Recipient: Margaret Lobbig
Advisor: I-Chun Catherine Chang
Bottom-up and Everyday Experiences: an Alternative Look at Smart Urbanism in the Twin Cities
This project focuses on bottom-up and actor-oriented smart urbanism in the cities of Minneapolis and St. Paul. As cities across the world embrace smart urban initiatives, studies suggest that the current smart urbanism agenda operates on the assumption of technological modernization within a neoliberal framework, which can generate new forms of social inequality and uneven urban development. While valuable, this critical account of smart urbanism research fails to consider alternative, bottom-up forms of smart urbanism initiatives or to provide a close-up understanding of residents’ everyday experiences under smart urbanism. This project seeks to address this gap in the current literature by studying different smart urbanism initiatives in the Twin Cities and exploring the residents’ everyday experiences with smart technologies as well as with the city. We will use the findings to inform policy recommendations for smart urbanism initiatives in the Twin Cities area.
Recipient: Katie Jurenka
Advisor: Laura Smith
Resiliency to Changes in Urban Government Finance in Greater Minnesota
This research examines the geography of local government service provision and revenue sources in Greater Minnesota.

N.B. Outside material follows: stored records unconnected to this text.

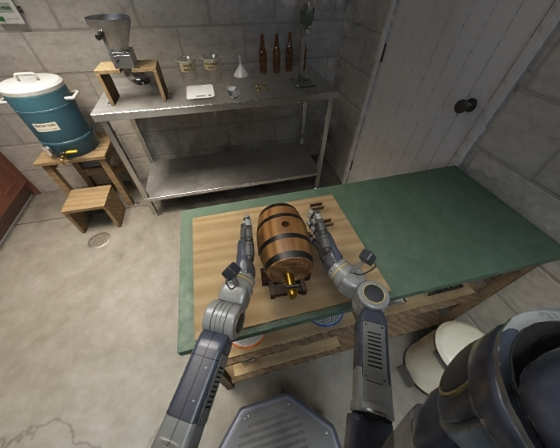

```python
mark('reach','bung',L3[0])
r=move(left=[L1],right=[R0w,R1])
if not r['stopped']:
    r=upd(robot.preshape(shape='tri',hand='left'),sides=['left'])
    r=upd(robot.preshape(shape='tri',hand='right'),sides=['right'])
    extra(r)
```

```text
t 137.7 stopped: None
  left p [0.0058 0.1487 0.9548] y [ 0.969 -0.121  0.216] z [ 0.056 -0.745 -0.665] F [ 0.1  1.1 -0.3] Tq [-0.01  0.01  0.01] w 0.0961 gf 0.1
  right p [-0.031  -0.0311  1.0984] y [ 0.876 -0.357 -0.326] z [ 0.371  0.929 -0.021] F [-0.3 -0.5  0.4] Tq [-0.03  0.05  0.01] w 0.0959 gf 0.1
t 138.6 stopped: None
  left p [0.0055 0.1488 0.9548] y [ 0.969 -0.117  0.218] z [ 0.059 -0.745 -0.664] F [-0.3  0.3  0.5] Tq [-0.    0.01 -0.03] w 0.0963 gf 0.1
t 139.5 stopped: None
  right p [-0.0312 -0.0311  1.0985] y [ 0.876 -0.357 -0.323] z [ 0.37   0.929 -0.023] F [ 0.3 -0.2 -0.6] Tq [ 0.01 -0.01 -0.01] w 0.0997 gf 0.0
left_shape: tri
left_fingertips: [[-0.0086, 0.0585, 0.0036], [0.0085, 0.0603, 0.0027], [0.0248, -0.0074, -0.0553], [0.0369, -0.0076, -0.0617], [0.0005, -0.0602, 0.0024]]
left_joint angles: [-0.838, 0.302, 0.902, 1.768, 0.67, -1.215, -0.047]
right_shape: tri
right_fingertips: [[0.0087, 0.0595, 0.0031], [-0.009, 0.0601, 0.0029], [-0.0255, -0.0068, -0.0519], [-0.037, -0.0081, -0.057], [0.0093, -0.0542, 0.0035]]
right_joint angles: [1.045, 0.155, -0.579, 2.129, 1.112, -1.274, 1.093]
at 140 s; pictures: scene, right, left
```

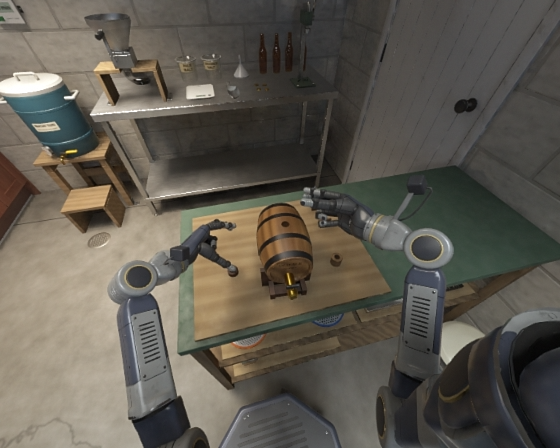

Using a political economy perspective, the study explores if global changes in urban governance, particularly minimization of basic service provision and entrepreneurial methods of securing revenue, are applicable to Minnesotan cities considering state policy, geography and other important demographic factors. Preliminary findings demonstrate austerity measures in changes in expenditures but without significant basic service cuts or a large increase in entrepreneurial revenue collection. These findings demonstrate some resilience and variation in scale to neoliberal economic policies. [Jurenka Research Poster]
Recipient: Joe Huber
Advisor: Laura Smith
The Life and Death of the American Shopping Mall: An Analysis of Twin Cities Shopping Malls and Their Futures
Cities today are seeing a dramatic change in their retail landscape. With an increasing number of Americans shopping online, and a change in the products we purchase, shopping malls too are changing. Malls across the country are closing and municipalities are debating how to respond. This leads to the question, how has the design of enclosed shopping malls impacted their economic health and what are the policy responses cities are taking?

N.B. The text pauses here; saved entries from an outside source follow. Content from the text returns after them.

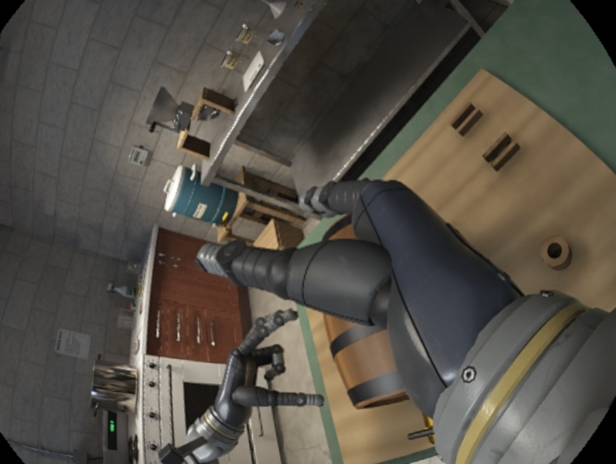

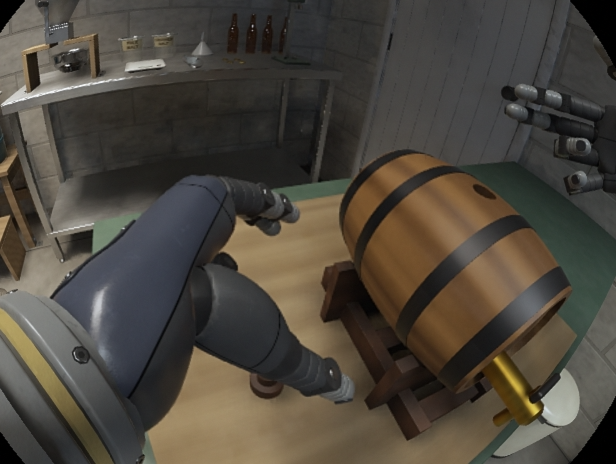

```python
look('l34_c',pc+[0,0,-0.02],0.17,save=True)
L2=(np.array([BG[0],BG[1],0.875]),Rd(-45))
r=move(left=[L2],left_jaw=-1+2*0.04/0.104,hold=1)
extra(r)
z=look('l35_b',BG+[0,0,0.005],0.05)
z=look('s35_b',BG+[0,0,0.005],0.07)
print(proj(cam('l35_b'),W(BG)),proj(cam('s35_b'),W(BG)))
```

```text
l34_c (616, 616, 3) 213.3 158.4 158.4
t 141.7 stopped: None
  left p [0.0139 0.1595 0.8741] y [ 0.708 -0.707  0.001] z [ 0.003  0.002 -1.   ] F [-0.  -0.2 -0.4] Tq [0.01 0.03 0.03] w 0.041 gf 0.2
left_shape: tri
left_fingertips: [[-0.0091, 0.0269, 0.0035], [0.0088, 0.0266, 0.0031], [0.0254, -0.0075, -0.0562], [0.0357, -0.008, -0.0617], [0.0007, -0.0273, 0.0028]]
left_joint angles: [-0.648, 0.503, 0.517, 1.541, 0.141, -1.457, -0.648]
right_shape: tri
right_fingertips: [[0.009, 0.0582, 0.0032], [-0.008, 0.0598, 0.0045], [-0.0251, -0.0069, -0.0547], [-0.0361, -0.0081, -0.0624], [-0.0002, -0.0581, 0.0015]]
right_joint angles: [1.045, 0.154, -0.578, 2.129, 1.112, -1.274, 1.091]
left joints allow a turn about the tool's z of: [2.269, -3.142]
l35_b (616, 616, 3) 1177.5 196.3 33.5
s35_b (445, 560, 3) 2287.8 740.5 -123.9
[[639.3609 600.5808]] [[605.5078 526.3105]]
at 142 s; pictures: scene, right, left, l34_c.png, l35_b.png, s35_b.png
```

Few metropolitan areas in the country rival the role Minneapolis-St. Paul has played in national retail trends. Southdale Center opened in 1956 as the nation’s first enclosed shopping mall, and the Mall of America opened in 1992 as the nation’s largest mall. Now, regional malls like Brookdale Center have failed, and local municipalities are identifying and implementing policy responses. This project will examine the changing retail landscape of the Twin Cities, focusing on the decline of enclosed shopping malls and assessing the effectiveness of potential policy responses.
Recipient: Erin Daly
Advisor: Laura Smith
Social Implications of Bicycle Infrastructure in America’s Best Cycling Cities
This project begins to address the purposeful and unintended social consequences of bicycle infrastructure improvements in America’s best cycling cities. Using Portland, Oregon and Minneapolis as case studies this research addresses two major questions. First, is there a causal link between the level of bicycle accessibility of a neighborhood and the level of gentrification occurring there? Additionally, what can be done to mitigate the negative social effects of this relationship, including policy and programmatic solutions? Quantitative considerations include GIS comparisons of neighborhood bicycle accessibility (lanes, trails and parking facilities) with housing and retail characteristics. These findings are considered in a broader social context based on interviews with relevant figures in Transportation Demand Management, social justice organizations and scholars. The results will address how negative externalities emerge in both Portland and Minneapolis, as well as how to use bicycle infrastructure as a tool for social justice moving forward.